Sur la rupture de la période d'essai :
En application des articles L 1221-19 et L 1221-20 du code du travail, le contrat à durée indéterminée peut comporter une période d'essai dont la durée maximale est, pour les ouvriers, de 2 mois ; elle permet à l'employeur d'évaluer les compétences du salarié dans son travail, notamment au regard de son expérience ; l'employeur est libre de rompre la période d'essai, sans avoir à justifier d'un motif, sauf abus de droit dont la preuve incombe au salarié ; ainsi, la rupture de la période d'essai est considérée comme abusive lorsque les véritables motifs de l'employeur sont sans relation avec les compétences du salarié.
Or, outre que dans son courrier du 28 octobre 2022 la SAS [1] ne mentionnait aucunement qu'elle rompait la période d'essai, elle n'avait pas pu apprécier les compétences de M. [D] dans son poste puisque celui-ci n'avait pas encore commencé à travailler pour elle, l'essai n'ayant pas débuté. Le motif allégué par la SAS [1] dans ses conclusions, tenant aux agissements de M. [D] dans un précédent poste et à une interdiction de site, serait-il établi, est sans lien avec les compétences du salarié.
La SAS [1] ne peut donc pas alléguer aujourd'hui une rupture de période d'essai.
Il en découle que la rupture d'un contrat de travail valide à l'initiative de l'employeur, en dehors de toute rupture de période d'essai et sans respect d'une procédure de licenciement, s'analyse en un licenciement sans cause réelle et sérieuse.

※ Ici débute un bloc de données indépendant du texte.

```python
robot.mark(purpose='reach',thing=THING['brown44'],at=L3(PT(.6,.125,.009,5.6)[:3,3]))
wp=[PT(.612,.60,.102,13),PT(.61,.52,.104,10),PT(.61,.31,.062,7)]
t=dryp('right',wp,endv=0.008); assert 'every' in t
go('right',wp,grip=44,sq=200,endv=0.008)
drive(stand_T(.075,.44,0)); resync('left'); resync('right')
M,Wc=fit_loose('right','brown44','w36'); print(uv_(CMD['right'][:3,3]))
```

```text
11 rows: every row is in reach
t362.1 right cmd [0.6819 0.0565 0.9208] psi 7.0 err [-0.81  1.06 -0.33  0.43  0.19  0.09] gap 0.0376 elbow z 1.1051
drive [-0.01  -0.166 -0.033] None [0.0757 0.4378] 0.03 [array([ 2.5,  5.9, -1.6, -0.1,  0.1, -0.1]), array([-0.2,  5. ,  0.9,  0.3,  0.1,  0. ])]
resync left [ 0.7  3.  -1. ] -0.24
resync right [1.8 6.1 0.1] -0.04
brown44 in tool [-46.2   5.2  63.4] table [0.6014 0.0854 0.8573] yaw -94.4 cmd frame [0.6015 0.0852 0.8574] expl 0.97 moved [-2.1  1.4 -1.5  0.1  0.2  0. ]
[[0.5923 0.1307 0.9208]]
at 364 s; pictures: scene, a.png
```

M. [D] peut prétendre aux sommes suivantes, compte tenu d'un salaire mensuel stipulé de 1.918 € bruts :
- au titre de l'indemnité compensatrice de préavis : la rupture en dehors de la période d'essai, pour un ouvrier ayant moins de 6 mois d'ancienneté, est soumise à un préavis conventionnel d'une semaine ; l'indemnité compensatrice de préavis est donc de 442,95 € bruts ;
- au titre des dommages et intérêts pour licenciement sans cause réelle et sérieuse : en vertu de l'article L 1235-3 du code du travail, et selon le tableau, pour un salarié ayant moins d'un an d'ancienneté au jour du licenciement, dans une entreprise comprenant au moins 11 salariés, cette indemnité est d'un maximum d'un mois de salaire brut ; M.